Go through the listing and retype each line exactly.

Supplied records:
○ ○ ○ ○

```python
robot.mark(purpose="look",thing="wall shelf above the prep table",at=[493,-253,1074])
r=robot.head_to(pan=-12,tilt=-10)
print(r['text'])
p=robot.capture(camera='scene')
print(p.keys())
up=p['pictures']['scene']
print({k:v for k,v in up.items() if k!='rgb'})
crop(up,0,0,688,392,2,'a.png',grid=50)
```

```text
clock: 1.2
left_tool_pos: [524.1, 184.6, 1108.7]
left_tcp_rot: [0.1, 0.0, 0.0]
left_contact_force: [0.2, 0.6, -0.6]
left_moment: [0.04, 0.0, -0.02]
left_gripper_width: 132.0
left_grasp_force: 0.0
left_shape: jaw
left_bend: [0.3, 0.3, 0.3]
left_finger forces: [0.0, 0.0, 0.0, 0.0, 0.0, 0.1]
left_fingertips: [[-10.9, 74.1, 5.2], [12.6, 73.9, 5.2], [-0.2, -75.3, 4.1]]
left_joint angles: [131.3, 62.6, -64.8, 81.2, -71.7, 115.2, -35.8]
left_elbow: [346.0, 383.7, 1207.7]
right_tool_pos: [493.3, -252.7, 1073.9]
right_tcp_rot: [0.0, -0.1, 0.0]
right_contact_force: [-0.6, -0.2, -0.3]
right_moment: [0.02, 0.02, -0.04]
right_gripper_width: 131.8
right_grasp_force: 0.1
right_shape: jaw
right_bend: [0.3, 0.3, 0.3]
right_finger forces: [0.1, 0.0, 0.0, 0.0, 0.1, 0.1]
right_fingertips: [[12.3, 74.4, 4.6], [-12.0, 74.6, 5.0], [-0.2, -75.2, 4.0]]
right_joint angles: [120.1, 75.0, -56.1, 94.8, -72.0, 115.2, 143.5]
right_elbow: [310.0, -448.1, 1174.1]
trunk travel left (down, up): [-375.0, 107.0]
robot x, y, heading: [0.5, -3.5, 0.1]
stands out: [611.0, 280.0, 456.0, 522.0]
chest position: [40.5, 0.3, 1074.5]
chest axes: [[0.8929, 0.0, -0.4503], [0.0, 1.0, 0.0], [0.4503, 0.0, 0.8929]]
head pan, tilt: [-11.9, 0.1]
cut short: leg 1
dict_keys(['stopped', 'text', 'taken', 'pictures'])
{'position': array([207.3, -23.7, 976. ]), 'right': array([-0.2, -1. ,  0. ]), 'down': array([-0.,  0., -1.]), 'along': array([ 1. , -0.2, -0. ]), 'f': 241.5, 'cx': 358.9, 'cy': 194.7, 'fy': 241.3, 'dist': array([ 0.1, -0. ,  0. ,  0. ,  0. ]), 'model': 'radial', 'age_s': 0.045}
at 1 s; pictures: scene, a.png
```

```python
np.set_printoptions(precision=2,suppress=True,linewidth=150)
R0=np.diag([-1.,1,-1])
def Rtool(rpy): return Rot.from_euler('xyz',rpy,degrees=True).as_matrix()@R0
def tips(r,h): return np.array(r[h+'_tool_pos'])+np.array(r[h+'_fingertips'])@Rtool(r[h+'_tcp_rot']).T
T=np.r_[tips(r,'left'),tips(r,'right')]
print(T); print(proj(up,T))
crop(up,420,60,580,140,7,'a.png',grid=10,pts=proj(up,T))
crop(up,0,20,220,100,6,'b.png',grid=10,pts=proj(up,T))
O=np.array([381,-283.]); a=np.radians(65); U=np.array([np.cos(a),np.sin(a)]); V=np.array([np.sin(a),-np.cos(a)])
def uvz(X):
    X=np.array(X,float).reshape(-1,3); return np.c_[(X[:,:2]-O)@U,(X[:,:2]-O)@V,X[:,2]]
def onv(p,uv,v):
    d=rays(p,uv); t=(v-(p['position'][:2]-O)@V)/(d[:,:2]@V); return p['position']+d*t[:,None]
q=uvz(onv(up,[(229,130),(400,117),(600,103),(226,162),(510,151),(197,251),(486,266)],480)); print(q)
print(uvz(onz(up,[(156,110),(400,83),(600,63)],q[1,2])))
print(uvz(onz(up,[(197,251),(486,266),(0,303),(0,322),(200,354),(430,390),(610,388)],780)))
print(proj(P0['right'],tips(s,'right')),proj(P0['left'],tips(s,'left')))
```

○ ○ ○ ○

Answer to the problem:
```python
robot.mark(purpose="look",thing="wall shelf above the prep table",at=[493,-253,1074])
r=robot.head_to(pan=-12,tilt=-10)
print(r['text'])
p=robot.capture(camera='scene')
print(p.keys())
up=p['pictures']['scene']
print({k:v for k,v in up.items() if k!='rgb'})
crop(up,0,0,688,392,2,'a.png',grid=50)
```

```text
clock: 1.2
left_tool_pos: [524.1, 184.6, 1108.7]
left_tcp_rot: [0.1, 0.0, 0.0]
left_contact_force: [0.2, 0.6, -0.6]
left_moment: [0.04, 0.0, -0.02]
left_gripper_width: 132.0
left_grasp_force: 0.0
left_shape: jaw
left_bend: [0.3, 0.3, 0.3]
left_finger forces: [0.0, 0.0, 0.0, 0.0, 0.0, 0.1]
left_fingertips: [[-10.9, 74.1, 5.2], [12.6, 73.9, 5.2], [-0.2, -75.3, 4.1]]
left_joint angles: [131.3, 62.6, -64.8, 81.2, -71.7, 115.2, -35.8]
left_elbow: [346.0, 383.7, 1207.7]
right_tool_pos: [493.3, -252.7, 1073.9]
right_tcp_rot: [0.0, -0.1, 0.0]
right_contact_force: [-0.6, -0.2, -0.3]
right_moment: [0.02, 0.02, -0.04]
right_gripper_width: 131.8
right_grasp_force: 0.1
right_shape: jaw
right_bend: [0.3, 0.3, 0.3]
right_finger forces: [0.1, 0.0, 0.0, 0.0, 0.1, 0.1]
right_fingertips: [[12.3, 74.4, 4.6], [-12.0, 74.6, 5.0], [-0.2, -75.2, 4.0]]
right_joint angles: [120.1, 75.0, -56.1, 94.8, -72.0, 115.2, 143.5]
right_elbow: [310.0, -448.1, 1174.1]
trunk travel left (down, up): [-375.0, 107.0]
robot x, y, heading: [0.5, -3.5, 0.1]
stands out: [611.0, 280.0, 456.0, 522.0]
chest position: [40.5, 0.3, 1074.5]
chest axes: [[0.8929, 0.0, -0.4503], [0.0, 1.0, 0.0], [0.4503, 0.0, 0.8929]]
head pan, tilt: [-11.9, 0.1]
cut short: leg 1
dict_keys(['stopped', 'text', 'taken', 'pictures'])
{'position': array([207.3, -23.7, 976. ]), 'right': array([-0.2, -1. ,  0. ]), 'down': array([-0.,  0., -1.]), 'along': array([ 1. , -0.2, -0. ]), 'f': 241.5, 'cx': 358.9, 'cy': 194.7, 'fy': 241.3, 'dist': array([ 0.1, -0. ,  0. ,  0. ,  0. ]), 'model': 'radial', 'age_s': 0.045}
at 1 s; pictures: scene, a.png
```

```python
np.set_printoptions(precision=2,suppress=True,linewidth=150)
R0=np.diag([-1.,1,-1])
def Rtool(rpy): return Rot.from_euler('xyz',rpy,degrees=True).as_matrix()@R0
def tips(r,h): return np.array(r[h+'_tool_pos'])+np.array(r[h+'_fingertips'])@Rtool(r[h+'_tcp_rot']).T
T=np.r_[tips(r,'left'),tips(r,'right')]
print(T); print(proj(up,T))
crop(up,420,60,580,140,7,'a.png',grid=10,pts=proj(up,T))
crop(up,0,20,220,100,6,'b.png',grid=10,pts=proj(up,T))
O=np.array([381,-283.]); a=np.radians(65); U=np.array([np.cos(a),np.sin(a)]); V=np.array([np.sin(a),-np.cos(a)])
def uvz(X):
    X=np.array(X,float).reshape(-1,3); return np.c_[(X[:,:2]-O)@U,(X[:,:2]-O)@V,X[:,2]]
def onv(p,uv,v):
    d=rays(p,uv); t=(v-(p['position'][:2]-O)@V)/(d[:,:2]@V); return p['position']+d*t[:,None]
q=uvz(onv(up,[(229,130),(400,117),(600,103),(226,162),(510,151),(197,251),(486,266)],480)); print(q)
print(uvz(onz(up,[(156,110),(400,83),(600,63)],q[1,2])))
print(uvz(onz(up,[(197,251),(486,266),(0,303),(0,322),(200,354),(430,390),(610,388)],780)))
print(proj(P0['right'],tips(s,'right')),proj(P0['left'],tips(s,'left')))
```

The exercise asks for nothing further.